I’ve exiled that reality into the past;
I stuck a red tack into the photo.
through that image (on the wall, in the photo)
we’re contemporaries again.
the body’s reserve in a face’s demeanor,
that speck of life, like the man himself,
that distant man whom I now see in the photo
something moral, something cold.
it was the end of a century and there was no way out.

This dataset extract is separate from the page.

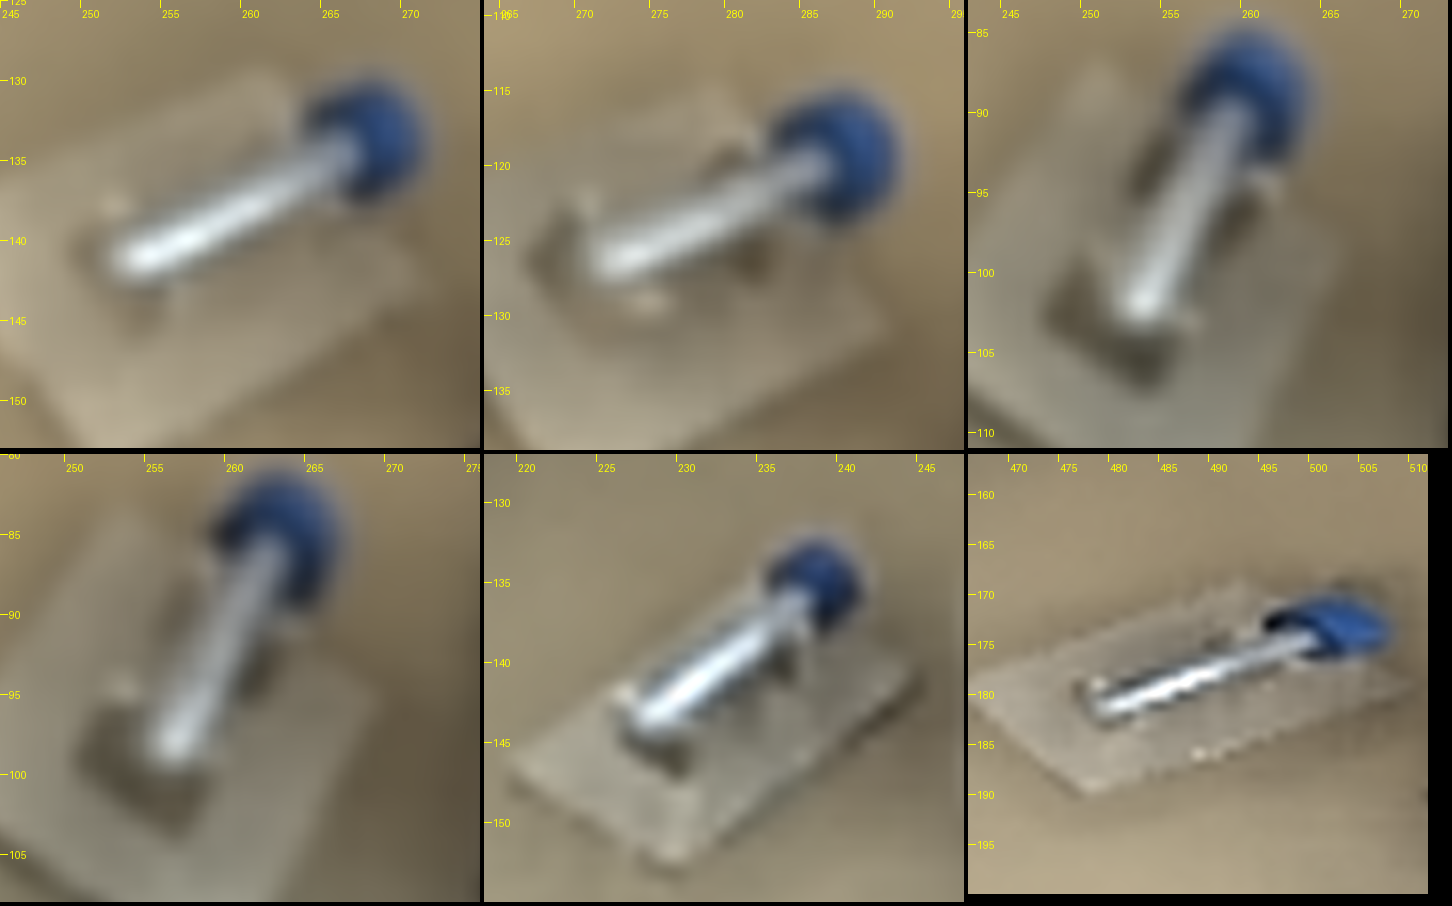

the dome had fallen, the utopia,
an immense vault billowing from my head,
had fallen.
the black Christ from the Church of Christ
—at least, that’s how he looked, backlit—
reflecting his soul at high noon.
I could even photograph that distant Christ;
could have the casual resignation
to recover my faith.
could look again, too, at the yellow leaves,
at the ghost of a tree in Havana’s Central Park,
its fountain dry.
(and you who still require faith from me.)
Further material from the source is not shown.